A group of proteins that have been isolated from plants grown in tropical rainforests includes thaumatin, brazzein, monellin, curculin, mabinlin, miraculin and pentadin—each of which has sweet or taste-modifying properties. Although brazzein is the most heat-stable and pH-stable of the group, thaumatin is the only protein of those named that has GRAS status as a flavor modifier. Thaumatin is 10,000 times sweeter than sugar on a molar basis. According to Ravi Kant, miraculin acts as a taste-modifying protein in that it causes the sweet taste receptor to respond to acid, thereby causing the sour compound to taste sweet (Nutrition Journal, 2005, 4:5).

Ammoniated salts of glycyrrhizic acid are naturally occurring flavoring compounds characterized by their sweetness. Ammonium glycyrrhizinate (AG) is the fully ammoniated salt of glycyrrhizic acid. Both AG and monoammonium glycyrrhizinate (MAG), in and of themselves, contribute a sweetness that is 50 times that of sugar, but also possess a licorice aftertaste.
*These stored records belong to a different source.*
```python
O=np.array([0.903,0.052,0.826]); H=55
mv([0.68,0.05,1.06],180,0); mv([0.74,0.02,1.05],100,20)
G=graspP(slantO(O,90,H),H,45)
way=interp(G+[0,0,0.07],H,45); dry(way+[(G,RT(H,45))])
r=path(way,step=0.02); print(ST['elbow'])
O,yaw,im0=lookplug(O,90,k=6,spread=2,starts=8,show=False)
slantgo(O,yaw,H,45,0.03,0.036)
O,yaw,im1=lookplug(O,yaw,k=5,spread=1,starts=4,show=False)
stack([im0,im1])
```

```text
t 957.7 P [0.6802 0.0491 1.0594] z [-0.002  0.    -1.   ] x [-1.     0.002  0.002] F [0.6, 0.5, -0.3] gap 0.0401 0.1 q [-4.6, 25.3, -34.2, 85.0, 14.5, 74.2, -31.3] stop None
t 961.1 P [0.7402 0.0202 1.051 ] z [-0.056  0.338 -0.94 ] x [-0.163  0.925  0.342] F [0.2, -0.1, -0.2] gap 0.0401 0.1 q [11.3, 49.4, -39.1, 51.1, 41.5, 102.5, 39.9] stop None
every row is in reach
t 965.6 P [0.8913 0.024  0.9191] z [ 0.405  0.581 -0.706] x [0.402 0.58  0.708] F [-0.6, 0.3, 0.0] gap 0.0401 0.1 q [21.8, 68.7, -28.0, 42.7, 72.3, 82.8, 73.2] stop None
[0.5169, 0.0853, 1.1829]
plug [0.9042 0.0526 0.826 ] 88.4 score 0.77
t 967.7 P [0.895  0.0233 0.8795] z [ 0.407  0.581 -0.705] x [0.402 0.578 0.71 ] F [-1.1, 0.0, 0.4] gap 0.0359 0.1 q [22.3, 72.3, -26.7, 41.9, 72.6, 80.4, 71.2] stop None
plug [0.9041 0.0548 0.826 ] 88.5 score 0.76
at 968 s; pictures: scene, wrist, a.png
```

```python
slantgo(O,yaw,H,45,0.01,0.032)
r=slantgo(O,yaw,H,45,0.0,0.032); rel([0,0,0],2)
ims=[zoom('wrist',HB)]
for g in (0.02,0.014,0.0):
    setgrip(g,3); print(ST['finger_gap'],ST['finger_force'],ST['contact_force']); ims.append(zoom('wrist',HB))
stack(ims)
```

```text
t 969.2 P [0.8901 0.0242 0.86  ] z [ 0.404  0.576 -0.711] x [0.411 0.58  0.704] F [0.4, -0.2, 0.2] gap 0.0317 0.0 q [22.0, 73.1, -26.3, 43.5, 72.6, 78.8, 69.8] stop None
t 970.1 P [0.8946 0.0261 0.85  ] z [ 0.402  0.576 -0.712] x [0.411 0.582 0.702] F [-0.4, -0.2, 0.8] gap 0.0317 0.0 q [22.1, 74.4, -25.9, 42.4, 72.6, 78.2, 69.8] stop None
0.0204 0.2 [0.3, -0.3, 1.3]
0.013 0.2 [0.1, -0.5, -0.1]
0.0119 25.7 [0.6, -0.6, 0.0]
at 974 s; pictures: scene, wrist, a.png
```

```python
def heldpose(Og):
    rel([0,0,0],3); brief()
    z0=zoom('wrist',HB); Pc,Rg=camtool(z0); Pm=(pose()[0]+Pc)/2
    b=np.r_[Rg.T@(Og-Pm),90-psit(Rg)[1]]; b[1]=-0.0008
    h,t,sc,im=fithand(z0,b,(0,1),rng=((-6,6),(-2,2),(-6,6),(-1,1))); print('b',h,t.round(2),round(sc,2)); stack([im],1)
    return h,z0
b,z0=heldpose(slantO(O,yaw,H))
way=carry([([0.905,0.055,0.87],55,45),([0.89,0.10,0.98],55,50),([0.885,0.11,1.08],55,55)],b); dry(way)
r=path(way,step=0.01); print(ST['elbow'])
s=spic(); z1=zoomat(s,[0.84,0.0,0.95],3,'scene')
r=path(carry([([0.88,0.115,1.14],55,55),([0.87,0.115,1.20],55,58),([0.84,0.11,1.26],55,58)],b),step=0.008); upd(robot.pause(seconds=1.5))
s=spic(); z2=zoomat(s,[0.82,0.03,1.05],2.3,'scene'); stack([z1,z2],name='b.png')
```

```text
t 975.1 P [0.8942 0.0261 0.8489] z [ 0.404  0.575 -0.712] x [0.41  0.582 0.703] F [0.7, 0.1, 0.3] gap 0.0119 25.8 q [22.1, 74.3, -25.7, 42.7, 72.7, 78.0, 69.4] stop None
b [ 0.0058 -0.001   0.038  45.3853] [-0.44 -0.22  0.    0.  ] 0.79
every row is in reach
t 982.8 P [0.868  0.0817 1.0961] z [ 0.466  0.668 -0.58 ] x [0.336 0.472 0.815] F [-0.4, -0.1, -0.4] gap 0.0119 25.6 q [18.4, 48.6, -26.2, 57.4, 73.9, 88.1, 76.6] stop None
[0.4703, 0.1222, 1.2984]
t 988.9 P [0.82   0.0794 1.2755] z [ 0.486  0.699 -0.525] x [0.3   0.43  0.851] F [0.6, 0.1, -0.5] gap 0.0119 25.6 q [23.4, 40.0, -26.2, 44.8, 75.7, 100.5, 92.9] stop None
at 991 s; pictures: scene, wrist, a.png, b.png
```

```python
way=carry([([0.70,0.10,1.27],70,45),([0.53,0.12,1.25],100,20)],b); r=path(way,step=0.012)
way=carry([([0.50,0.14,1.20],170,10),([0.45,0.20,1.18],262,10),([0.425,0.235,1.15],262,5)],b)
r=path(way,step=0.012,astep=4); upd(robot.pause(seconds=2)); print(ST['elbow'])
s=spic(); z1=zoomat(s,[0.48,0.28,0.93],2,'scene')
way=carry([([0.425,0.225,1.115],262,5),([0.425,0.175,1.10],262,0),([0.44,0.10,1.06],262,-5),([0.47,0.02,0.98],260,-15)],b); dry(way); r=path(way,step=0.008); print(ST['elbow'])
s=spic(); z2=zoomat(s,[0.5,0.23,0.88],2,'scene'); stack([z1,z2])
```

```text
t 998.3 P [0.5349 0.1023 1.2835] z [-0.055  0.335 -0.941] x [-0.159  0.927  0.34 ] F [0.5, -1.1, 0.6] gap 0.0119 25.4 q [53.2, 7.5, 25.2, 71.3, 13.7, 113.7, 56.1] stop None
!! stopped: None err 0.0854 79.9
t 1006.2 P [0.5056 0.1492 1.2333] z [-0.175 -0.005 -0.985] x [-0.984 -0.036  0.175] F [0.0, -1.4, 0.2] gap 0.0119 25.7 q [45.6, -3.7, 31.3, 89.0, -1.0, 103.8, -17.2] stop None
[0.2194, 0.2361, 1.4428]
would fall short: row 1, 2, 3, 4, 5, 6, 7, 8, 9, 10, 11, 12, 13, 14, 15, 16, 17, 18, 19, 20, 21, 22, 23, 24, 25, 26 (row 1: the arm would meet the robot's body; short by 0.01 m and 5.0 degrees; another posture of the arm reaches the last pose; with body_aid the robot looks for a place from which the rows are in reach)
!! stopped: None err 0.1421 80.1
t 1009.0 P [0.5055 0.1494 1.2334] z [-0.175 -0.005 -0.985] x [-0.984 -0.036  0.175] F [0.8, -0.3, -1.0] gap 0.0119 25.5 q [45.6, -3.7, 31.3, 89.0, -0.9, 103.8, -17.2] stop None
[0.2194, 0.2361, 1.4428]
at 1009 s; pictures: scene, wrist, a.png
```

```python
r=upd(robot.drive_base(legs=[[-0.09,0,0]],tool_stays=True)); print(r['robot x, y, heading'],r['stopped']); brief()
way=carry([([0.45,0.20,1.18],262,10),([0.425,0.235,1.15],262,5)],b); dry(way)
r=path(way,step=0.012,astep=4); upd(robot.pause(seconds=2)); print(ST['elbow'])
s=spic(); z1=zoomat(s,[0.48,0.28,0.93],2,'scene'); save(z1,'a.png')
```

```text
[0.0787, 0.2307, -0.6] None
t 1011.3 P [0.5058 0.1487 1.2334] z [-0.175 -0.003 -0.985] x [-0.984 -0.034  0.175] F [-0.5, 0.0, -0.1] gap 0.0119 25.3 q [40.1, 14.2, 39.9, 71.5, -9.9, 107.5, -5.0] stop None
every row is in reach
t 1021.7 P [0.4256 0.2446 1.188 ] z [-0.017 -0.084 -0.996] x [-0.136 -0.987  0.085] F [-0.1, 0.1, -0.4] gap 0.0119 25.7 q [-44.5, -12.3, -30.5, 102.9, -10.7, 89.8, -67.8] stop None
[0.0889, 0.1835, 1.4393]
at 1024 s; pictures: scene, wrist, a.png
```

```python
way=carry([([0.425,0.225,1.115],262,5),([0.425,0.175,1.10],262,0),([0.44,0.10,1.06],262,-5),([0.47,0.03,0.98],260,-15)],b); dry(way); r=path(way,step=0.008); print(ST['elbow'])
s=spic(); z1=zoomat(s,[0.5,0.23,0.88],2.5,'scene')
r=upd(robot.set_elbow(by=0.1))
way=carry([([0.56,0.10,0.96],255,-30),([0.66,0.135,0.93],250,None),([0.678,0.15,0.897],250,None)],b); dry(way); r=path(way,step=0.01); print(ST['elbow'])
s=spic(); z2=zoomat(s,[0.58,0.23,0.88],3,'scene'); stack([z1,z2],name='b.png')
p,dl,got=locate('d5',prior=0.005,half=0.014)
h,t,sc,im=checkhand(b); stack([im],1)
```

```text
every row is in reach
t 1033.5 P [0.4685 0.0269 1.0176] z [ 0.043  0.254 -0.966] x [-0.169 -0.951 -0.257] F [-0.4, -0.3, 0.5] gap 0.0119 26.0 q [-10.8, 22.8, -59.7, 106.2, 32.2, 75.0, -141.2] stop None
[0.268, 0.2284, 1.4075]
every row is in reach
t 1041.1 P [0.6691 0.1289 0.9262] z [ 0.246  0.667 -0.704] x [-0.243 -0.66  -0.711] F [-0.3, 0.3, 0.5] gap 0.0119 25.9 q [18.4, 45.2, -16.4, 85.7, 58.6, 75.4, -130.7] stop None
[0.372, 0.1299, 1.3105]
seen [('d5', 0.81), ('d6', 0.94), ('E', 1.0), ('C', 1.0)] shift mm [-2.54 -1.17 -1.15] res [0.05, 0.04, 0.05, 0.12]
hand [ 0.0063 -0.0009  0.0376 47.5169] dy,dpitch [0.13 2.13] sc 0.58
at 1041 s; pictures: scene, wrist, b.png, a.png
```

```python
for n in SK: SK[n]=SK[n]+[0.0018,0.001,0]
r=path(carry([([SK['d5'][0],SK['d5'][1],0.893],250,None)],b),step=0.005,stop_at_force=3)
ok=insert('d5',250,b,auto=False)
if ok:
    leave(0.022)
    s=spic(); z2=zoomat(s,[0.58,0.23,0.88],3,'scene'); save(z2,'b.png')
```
Treatment with 5’-nucleotides represses this licorice flavor without suppressing the sweet character. One of the issues associated with AG and MAG is the slow onset of sweetness and the lingering sweet aftertaste. The addition of certain inorganic phosphates has reportedly resulted in an improvement in both of these temporal characteristics, such that sweetness onset is improved and the lingering aftertaste reduced.

Why Study Taste Perception?

While enhanced consumer perception resulting in an increase in a product’s marketability certainly provides impetus for understanding human taste perception, other reasons exist as well. The reduced ability to taste—a condition known as hypogeusia—can indicate the presence of an adverse health condition. In addition, knowledge of taste perception may help food scientists develop products that have greater appeal to an aging population that theoretically suffers some loss of taste sensation.

“It is important to distinguish between the ability to detect sweetness and the degree to which people enjoy sweetness,” says Reed. “The inability to detect sweetness is extremely rare in humans and is not an important part of clinical medicine or health research. However, researchers do study the degree to which people ‘enjoy’ highly sweetened foods and drinks, and the results here indicate that children, especially during growth spurts, enjoy intensely sweet drinks more so than older people and children not actively growing. In adults, the preference for highly-sweetened foods and drinks is associated with both alcoholism and, perhaps, depression.”

There are many other ways in which further research might shed light on taste perception, such as ways in which medicines can be made more palatable by suppressing bitter compounds, or ways in which foods can be customized for specific populations based on known sweet taste preferences. Taste perception is not constant across gender, race and age populations, or even necessarily within common genetic origins. Reed and her colleagues address many of these issues in an article entitled “Diverse Tastes: Genetics of Sweet and Bitter Perception,” (Physiological Behavior, 2006, June 30; 88(3): 215-226). For instance, how might DNA variance in taste receptors affect sensitivity to taste perception? Another area of interest, as described by Reed, et al., is the effect of the concentration of the hormone leptin on human physiological and behavioral responses to sweets, since there is evidence that these responses are suppressed in studies conducted with rodents. 

The world of genetics has opened up a vast array of possibilities for future research in the area of taste perception. For instance, one flavor ingredients company recently received a patent (U.S. Patent #7,223,551) for assays that detect the specific binding of compounds to the T1R3 taste receptor. This patent provides the company with a method for identifying compounds that “modulate or elicit” sweet taste. Collaborations between food scientists, biologists, psychologists and the like surely will produce some phenomenal results over the decades to come.